Chad Hart, ISU Extension Grain Marketing Economist, provides a summary of the latest USDA reports.

Hart_Chad-thumbFarmers provided their first outlook on the 2015 crop year with the release of USDA’s Prospective Plantings report. And the general shift is along the lines that the market expected. Corn planting intentions came in at 89.2 million acres. That’s 200,000 acres more than USDA’s early estimate and a half of million acres more than the average trade guess, but it’s still 1.4 million acres less than was planted last year. Illinois, Indiana, and Iowa all reduced corn intentions slightly, but there are offsetting increases on the fringes of the Corn Belt. The largest moves are in Minnesota, up 300,000 acres, and South Dakota, down 600,000 acres. Soybean planting intentions are at a record 84.6 million acres. That is well above USDA’s early estimate of 83.5 million acres, but below the average trade guess at 85.9 million acres. The I-states all increased soybean intentions, with Iowa topping 10 million acres.

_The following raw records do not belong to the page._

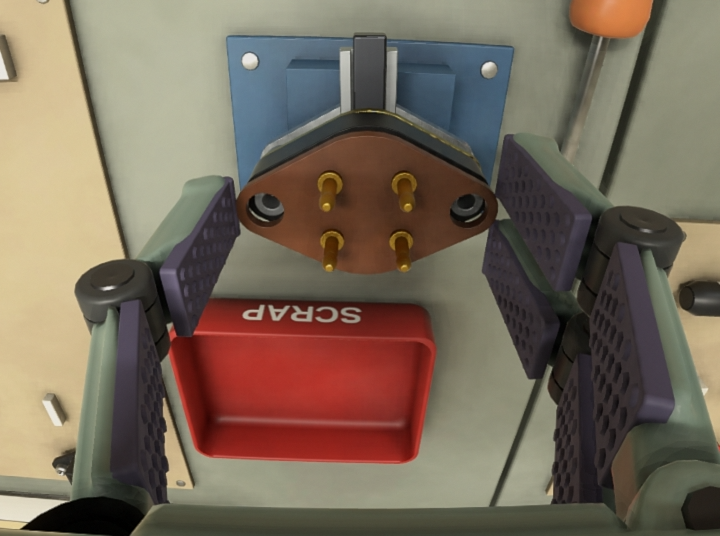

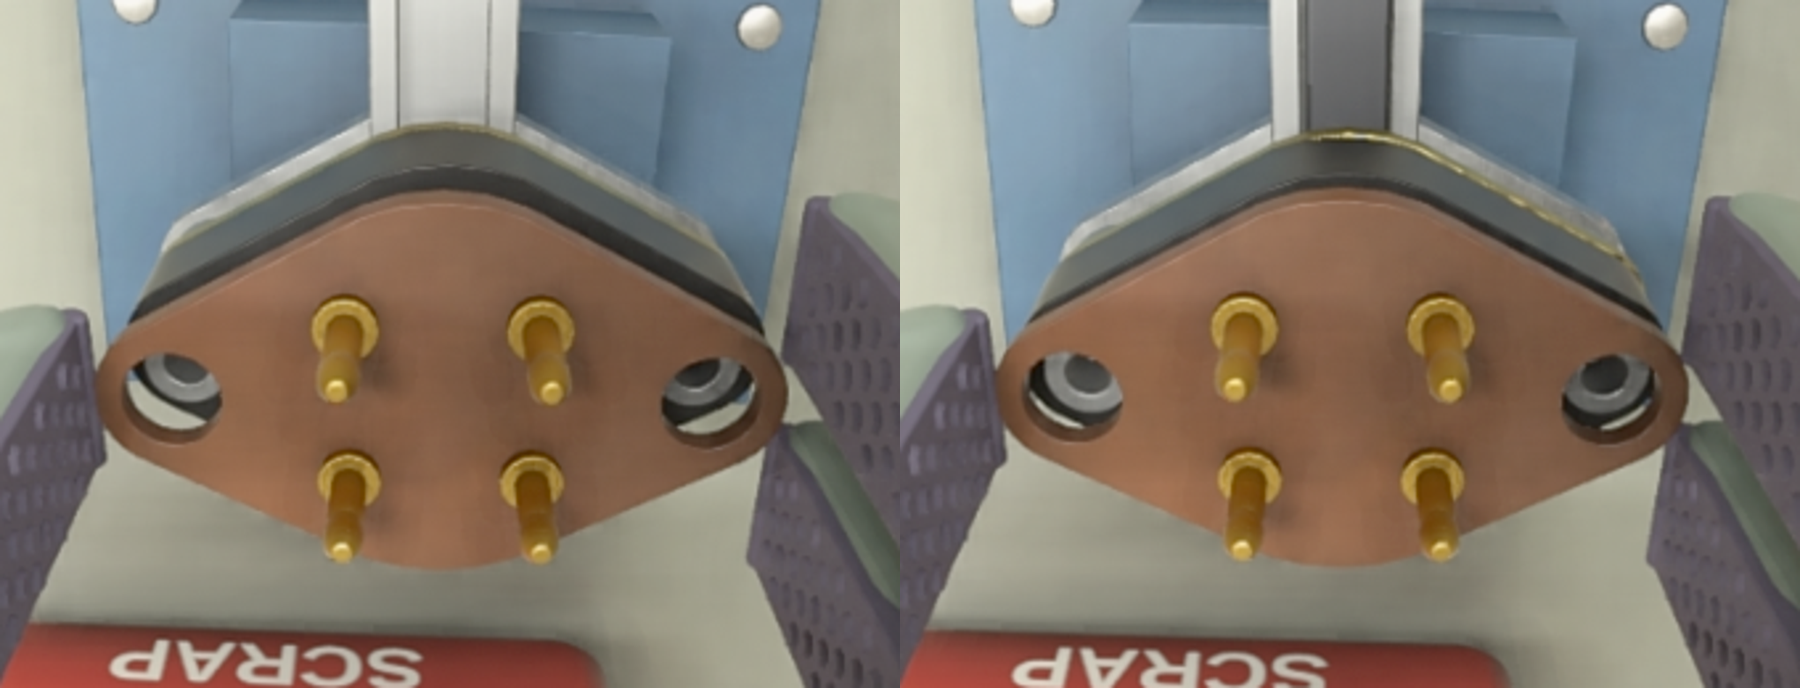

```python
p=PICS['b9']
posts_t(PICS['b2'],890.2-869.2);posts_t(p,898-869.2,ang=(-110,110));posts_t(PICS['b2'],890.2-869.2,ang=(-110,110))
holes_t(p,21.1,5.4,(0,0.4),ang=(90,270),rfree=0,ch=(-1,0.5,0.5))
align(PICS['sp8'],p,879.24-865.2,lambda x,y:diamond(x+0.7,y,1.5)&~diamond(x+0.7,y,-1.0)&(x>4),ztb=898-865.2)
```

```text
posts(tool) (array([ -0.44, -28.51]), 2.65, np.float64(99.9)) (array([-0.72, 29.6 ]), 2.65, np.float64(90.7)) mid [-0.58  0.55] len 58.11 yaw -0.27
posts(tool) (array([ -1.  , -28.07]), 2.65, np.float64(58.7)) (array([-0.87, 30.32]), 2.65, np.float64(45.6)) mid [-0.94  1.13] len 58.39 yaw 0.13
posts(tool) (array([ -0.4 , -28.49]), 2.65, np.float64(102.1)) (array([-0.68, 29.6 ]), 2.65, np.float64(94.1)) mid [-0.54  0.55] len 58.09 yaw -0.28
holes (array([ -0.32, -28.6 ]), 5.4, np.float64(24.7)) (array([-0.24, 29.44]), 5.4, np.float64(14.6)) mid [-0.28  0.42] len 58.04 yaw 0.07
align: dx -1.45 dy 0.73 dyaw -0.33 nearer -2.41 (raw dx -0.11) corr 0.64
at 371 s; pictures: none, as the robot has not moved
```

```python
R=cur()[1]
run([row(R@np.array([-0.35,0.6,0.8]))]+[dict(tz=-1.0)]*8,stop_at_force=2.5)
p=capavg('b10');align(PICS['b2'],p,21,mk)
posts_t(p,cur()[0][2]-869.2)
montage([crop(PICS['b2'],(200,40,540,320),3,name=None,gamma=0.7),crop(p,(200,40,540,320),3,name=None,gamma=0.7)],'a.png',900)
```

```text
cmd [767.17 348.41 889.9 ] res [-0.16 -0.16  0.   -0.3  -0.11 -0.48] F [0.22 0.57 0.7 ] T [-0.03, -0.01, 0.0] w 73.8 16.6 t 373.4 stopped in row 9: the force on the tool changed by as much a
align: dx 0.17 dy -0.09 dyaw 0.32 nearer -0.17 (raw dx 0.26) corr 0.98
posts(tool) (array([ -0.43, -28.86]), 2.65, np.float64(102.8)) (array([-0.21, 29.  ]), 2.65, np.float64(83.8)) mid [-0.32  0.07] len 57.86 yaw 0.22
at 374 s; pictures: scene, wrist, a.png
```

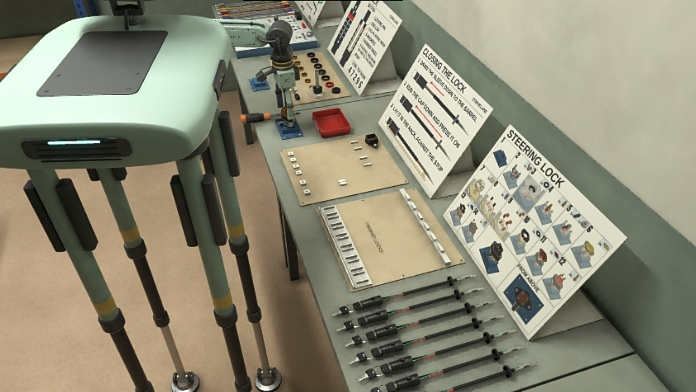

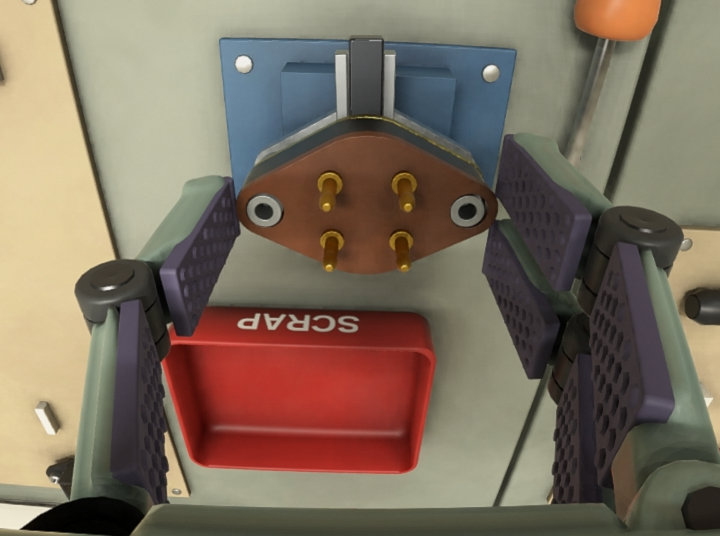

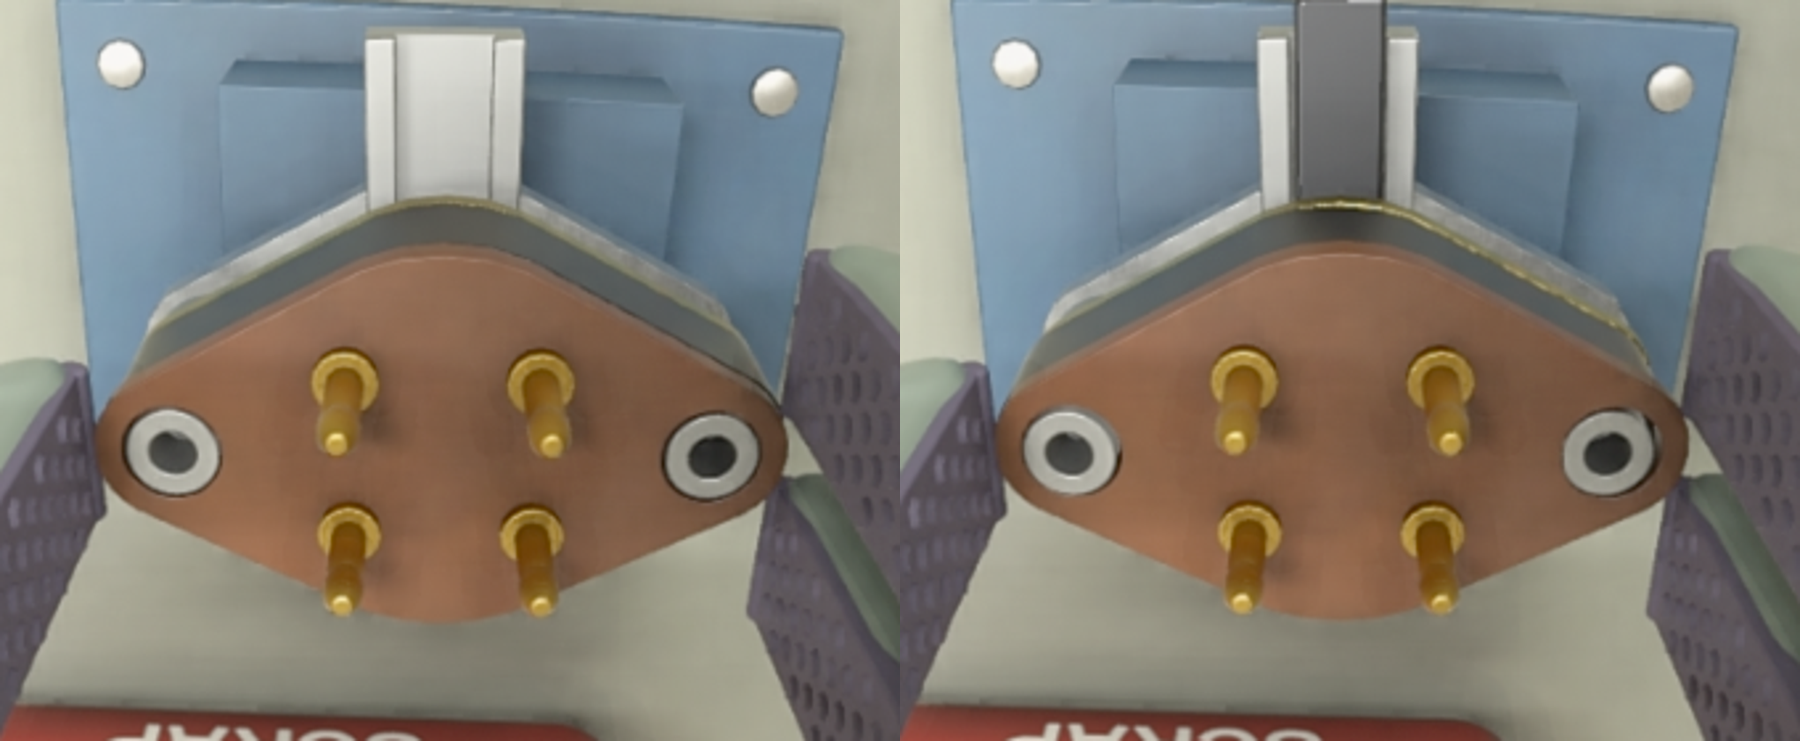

The big movers are Nebraska, down 300,000 acres, and Ohio, up 250,000 acres. Given USDA’s trend yields, the acreage numbers imply expected crops of 13.625 billion bushels for corn and 3.85 billion bushels of soybeans.

These projected large crops are coming on top of last year’s record crops. The Grain Stocks report was also released today and it showed more crop still sitting in storage. Soybean stocks came in at 1.33 billion bushels, up 34 percent from last year, even though disappearance was slightly higher. Corn stocks stand 7.74 billion bushels, up 11 percent from last year, as disappearance was basically flat. The main punchline from today’s reports is that supplies continue to build and while demand is growing, it will take a while to work through the expected production. Prices have lowered to reflect this and these reports don’t change that dynamic.